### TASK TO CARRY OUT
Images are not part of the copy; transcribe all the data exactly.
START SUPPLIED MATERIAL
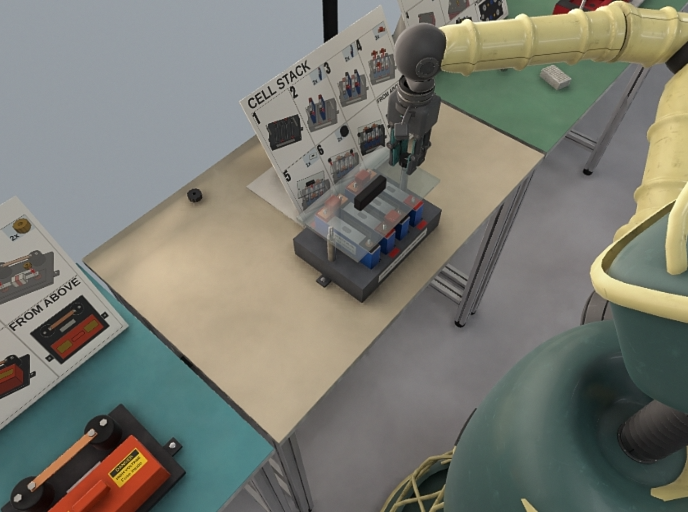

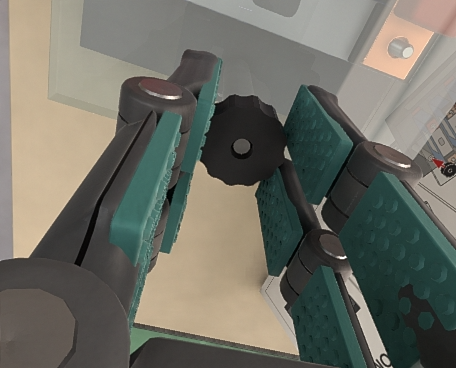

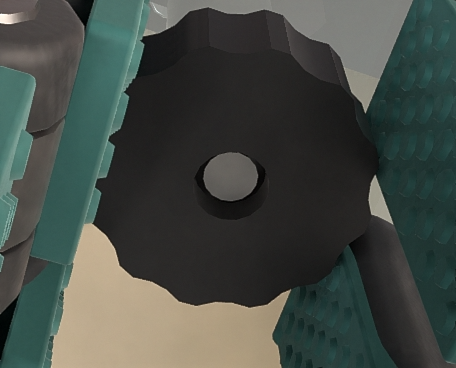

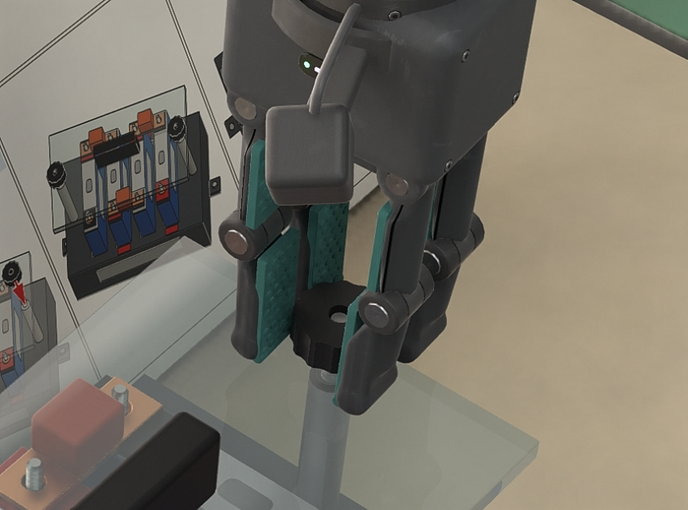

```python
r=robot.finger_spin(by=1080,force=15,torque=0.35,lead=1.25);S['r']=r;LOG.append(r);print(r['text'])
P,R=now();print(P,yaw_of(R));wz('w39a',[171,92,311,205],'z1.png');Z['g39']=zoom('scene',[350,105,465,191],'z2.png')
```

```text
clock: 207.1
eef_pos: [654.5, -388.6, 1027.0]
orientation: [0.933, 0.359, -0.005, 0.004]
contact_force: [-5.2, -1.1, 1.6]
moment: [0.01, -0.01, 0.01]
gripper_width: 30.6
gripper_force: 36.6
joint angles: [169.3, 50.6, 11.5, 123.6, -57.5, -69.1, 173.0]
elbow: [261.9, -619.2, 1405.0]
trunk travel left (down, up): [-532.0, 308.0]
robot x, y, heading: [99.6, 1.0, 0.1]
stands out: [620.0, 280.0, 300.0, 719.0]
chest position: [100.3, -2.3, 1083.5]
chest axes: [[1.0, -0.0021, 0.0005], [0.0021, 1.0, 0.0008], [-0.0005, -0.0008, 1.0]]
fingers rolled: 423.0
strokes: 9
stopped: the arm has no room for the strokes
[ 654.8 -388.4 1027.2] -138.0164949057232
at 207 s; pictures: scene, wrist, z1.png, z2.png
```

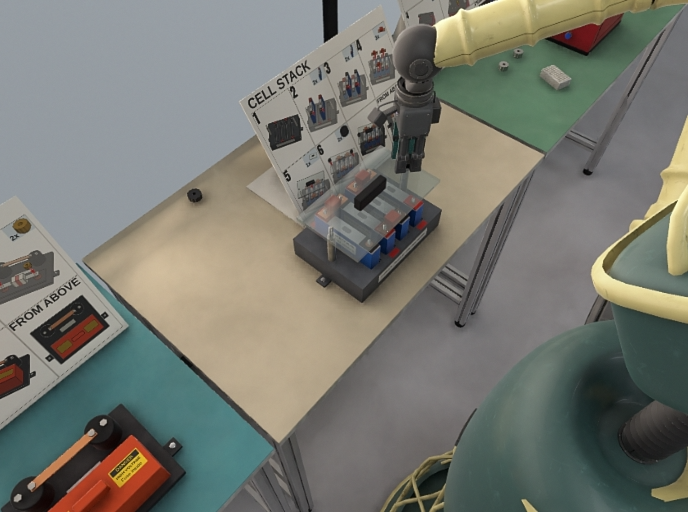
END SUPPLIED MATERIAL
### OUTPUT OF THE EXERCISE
```python
r=robot.finger_spin(by=1080,force=15,torque=0.35,lead=1.25);S['r']=r;LOG.append(r);print(r['text'])
P,R=now();print(P,yaw_of(R));wz('w39a',[171,92,311,205],'z1.png');Z['g39']=zoom('scene',[350,105,465,191],'z2.png')
```

```text
clock: 207.1
eef_pos: [654.5, -388.6, 1027.0]
orientation: [0.933, 0.359, -0.005, 0.004]
contact_force: [-5.2, -1.1, 1.6]
moment: [0.01, -0.01, 0.01]
gripper_width: 30.6
gripper_force: 36.6
joint angles: [169.3, 50.6, 11.5, 123.6, -57.5, -69.1, 173.0]
elbow: [261.9, -619.2, 1405.0]
trunk travel left (down, up): [-532.0, 308.0]
robot x, y, heading: [99.6, 1.0, 0.1]
stands out: [620.0, 280.0, 300.0, 719.0]
chest position: [100.3, -2.3, 1083.5]
chest axes: [[1.0, -0.0021, 0.0005], [0.0021, 1.0, 0.0008], [-0.0005, -0.0008, 1.0]]
fingers rolled: 423.0
strokes: 9
stopped: the arm has no room for the strokes
[ 654.8 -388.4 1027.2] -138.0164949057232
at 207 s; pictures: scene, wrist, z1.png, z2.png
```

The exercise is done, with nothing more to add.